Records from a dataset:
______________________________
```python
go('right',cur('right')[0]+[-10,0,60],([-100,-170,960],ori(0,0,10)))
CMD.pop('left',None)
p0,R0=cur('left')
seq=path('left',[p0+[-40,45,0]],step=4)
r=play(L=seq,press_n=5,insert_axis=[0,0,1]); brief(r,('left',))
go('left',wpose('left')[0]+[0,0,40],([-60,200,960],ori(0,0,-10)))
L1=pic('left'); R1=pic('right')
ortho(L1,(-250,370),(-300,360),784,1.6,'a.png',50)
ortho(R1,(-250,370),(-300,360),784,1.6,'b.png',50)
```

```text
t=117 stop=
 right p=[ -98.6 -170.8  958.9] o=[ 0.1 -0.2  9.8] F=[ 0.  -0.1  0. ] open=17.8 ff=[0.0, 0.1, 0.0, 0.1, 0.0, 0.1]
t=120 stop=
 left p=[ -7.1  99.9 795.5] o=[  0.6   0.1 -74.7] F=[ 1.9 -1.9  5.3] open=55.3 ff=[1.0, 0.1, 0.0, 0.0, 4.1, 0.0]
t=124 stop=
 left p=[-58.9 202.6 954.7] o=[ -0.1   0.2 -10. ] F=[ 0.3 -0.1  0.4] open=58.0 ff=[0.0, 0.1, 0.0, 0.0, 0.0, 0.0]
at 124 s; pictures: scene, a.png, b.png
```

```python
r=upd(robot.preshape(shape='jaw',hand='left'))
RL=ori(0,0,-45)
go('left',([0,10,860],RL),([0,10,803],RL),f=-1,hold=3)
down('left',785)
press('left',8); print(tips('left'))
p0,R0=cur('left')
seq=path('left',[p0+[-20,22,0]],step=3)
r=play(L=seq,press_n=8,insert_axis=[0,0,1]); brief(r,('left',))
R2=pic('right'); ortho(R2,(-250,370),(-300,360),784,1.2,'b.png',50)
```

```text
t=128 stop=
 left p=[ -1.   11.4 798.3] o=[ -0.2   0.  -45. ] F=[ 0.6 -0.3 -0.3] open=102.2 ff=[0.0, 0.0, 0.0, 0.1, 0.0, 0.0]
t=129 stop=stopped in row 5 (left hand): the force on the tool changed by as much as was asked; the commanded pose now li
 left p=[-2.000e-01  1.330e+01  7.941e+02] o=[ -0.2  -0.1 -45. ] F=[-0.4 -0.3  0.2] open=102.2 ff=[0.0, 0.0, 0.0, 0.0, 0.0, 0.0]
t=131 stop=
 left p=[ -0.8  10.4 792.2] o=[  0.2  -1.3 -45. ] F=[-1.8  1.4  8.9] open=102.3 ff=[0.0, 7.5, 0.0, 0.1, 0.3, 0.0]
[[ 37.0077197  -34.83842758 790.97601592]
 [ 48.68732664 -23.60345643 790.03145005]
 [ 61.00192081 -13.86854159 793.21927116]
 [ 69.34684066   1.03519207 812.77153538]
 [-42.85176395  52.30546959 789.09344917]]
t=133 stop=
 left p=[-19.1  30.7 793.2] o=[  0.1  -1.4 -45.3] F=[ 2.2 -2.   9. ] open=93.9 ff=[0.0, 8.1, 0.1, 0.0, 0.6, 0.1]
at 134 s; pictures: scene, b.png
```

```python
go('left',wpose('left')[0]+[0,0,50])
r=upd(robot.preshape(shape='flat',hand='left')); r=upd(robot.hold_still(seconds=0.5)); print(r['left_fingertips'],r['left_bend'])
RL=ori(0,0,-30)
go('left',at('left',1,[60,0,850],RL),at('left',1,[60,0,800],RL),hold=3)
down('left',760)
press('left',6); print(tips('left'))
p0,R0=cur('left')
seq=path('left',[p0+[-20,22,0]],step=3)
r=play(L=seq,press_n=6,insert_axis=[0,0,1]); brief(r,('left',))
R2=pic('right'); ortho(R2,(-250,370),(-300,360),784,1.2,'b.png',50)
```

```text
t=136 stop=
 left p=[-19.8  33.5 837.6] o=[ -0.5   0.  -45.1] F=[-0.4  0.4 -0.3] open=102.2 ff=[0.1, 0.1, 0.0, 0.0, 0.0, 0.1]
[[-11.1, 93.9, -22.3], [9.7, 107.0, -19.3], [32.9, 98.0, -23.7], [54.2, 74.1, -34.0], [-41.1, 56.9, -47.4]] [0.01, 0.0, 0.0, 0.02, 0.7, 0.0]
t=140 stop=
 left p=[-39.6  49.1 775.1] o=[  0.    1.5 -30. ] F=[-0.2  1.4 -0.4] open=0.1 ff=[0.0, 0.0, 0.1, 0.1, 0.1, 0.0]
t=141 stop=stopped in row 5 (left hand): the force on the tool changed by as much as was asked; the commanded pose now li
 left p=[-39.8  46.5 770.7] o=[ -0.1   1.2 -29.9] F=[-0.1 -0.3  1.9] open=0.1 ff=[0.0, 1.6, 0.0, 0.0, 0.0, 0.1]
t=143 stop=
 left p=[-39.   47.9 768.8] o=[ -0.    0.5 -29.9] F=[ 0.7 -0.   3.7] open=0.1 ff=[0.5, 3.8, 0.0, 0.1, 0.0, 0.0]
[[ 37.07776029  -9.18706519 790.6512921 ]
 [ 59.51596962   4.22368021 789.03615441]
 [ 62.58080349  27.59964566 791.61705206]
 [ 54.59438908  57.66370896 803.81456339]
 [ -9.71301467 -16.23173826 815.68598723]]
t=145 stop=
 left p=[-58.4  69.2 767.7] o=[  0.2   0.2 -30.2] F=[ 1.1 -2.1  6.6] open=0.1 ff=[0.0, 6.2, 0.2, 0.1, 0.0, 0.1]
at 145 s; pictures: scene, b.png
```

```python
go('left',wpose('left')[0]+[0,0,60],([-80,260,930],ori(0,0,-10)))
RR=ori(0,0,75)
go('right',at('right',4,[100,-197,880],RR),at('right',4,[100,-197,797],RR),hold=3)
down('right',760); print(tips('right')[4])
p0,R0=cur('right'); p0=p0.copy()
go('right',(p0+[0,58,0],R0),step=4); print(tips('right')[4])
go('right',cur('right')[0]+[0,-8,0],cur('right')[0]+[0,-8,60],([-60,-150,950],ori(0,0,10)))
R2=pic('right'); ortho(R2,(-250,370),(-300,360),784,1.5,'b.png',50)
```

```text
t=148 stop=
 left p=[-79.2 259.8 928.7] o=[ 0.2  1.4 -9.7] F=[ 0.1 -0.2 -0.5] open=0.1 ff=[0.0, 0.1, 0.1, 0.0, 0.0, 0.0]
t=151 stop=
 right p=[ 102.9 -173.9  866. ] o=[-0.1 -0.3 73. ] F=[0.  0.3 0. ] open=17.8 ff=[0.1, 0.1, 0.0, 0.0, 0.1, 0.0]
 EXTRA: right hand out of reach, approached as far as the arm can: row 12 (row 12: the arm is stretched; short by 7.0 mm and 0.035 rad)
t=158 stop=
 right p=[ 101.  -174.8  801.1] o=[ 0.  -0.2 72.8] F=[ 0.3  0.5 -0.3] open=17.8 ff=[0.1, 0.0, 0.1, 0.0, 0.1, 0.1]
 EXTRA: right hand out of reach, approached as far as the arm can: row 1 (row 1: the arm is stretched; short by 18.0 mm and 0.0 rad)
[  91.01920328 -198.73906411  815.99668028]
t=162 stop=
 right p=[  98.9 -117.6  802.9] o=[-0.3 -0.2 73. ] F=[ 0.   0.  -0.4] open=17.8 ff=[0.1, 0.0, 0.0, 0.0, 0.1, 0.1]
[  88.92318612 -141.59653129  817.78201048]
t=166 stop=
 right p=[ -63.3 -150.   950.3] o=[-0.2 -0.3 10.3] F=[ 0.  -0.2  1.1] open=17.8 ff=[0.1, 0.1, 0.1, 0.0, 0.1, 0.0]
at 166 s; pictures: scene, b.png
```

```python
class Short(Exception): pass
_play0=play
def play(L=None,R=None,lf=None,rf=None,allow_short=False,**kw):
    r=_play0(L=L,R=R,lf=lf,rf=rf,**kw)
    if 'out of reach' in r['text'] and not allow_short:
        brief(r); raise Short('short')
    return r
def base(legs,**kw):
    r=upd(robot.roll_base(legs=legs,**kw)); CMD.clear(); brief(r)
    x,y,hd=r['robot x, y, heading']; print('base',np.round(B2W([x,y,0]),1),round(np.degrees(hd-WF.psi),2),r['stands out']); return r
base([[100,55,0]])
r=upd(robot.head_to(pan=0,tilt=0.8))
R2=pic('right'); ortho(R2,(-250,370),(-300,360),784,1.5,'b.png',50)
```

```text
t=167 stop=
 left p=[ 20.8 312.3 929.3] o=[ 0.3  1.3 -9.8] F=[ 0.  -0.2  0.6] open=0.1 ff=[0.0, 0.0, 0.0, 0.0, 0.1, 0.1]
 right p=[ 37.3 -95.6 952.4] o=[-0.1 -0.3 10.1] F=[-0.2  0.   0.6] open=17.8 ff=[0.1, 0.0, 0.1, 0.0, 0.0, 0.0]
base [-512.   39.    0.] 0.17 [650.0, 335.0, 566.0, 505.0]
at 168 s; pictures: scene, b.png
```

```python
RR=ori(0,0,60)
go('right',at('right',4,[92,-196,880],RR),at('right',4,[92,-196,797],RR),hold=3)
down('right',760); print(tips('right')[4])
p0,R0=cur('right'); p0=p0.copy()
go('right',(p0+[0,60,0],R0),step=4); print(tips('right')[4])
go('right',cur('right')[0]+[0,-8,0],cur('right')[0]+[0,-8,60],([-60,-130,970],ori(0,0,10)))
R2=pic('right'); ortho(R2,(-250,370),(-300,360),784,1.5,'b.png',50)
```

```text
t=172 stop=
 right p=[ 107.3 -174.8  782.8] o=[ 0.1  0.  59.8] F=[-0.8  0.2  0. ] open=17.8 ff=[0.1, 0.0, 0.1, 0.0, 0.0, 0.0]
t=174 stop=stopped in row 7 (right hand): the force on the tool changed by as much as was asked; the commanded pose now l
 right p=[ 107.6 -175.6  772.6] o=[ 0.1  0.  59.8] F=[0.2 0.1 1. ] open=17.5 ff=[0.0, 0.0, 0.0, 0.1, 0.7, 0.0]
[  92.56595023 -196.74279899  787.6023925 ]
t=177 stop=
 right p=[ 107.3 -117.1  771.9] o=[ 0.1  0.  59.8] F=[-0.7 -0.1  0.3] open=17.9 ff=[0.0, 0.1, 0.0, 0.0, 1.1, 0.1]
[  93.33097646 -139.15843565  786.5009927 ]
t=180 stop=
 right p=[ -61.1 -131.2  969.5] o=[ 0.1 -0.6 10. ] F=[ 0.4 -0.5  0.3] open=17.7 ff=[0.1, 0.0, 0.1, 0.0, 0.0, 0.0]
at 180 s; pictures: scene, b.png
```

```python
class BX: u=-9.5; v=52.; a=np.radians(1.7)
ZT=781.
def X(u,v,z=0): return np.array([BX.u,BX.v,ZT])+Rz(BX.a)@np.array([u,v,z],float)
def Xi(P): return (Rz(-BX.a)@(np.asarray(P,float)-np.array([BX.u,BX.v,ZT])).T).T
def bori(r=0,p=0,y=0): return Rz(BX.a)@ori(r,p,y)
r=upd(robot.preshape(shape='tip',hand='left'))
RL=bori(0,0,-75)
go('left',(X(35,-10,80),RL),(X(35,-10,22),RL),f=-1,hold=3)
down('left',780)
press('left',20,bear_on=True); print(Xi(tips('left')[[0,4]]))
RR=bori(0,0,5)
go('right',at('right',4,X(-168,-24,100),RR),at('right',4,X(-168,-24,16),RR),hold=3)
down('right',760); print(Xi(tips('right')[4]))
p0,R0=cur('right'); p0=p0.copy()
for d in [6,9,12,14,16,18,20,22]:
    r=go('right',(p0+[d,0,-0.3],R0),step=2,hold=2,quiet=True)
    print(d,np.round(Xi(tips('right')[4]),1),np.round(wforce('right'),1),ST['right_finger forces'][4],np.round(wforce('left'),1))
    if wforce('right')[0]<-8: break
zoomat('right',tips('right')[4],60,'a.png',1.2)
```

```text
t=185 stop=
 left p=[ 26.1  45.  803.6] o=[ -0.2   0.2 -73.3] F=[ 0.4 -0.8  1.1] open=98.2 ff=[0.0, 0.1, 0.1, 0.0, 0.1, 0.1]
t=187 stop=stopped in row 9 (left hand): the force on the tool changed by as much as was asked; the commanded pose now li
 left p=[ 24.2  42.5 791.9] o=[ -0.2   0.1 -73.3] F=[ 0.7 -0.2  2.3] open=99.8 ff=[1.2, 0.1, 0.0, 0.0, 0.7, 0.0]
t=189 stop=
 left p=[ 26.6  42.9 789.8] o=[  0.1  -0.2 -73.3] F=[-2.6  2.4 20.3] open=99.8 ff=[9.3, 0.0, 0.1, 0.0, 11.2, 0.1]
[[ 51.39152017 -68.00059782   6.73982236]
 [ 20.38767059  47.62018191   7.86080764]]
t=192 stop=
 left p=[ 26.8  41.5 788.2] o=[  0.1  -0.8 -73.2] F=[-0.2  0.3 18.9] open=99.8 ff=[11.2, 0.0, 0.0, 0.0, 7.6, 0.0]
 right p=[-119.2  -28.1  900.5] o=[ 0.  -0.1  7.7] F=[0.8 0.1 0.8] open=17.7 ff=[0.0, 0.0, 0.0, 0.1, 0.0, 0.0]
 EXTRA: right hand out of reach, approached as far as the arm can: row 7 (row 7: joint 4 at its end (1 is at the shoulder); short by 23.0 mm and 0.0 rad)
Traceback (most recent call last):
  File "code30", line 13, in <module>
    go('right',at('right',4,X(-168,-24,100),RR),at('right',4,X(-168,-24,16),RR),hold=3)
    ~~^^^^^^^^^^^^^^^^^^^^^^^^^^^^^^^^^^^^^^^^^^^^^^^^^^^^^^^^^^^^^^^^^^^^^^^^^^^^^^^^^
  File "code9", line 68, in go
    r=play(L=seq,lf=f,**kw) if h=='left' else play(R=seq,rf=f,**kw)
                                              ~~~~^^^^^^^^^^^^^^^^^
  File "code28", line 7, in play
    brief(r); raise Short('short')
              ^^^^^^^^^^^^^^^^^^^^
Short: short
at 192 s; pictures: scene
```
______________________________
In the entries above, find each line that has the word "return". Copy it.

    return r
    x,y,hd=r['robot x, y, heading']; print('base',np.round(B2W([x,y,0]),1),round(np.degrees(hd-WF.psi),2),r['stands out']); return r
def X(u,v,z=0): return np.array([BX.u,BX.v,ZT])+Rz(BX.a)@np.array([u,v,z],float)
def Xi(P): return (Rz(-BX.a)@(np.asarray(P,float)-np.array([BX.u,BX.v,ZT])).T).T
def bori(r=0,p=0,y=0): return Rz(BX.a)@ori(r,p,y)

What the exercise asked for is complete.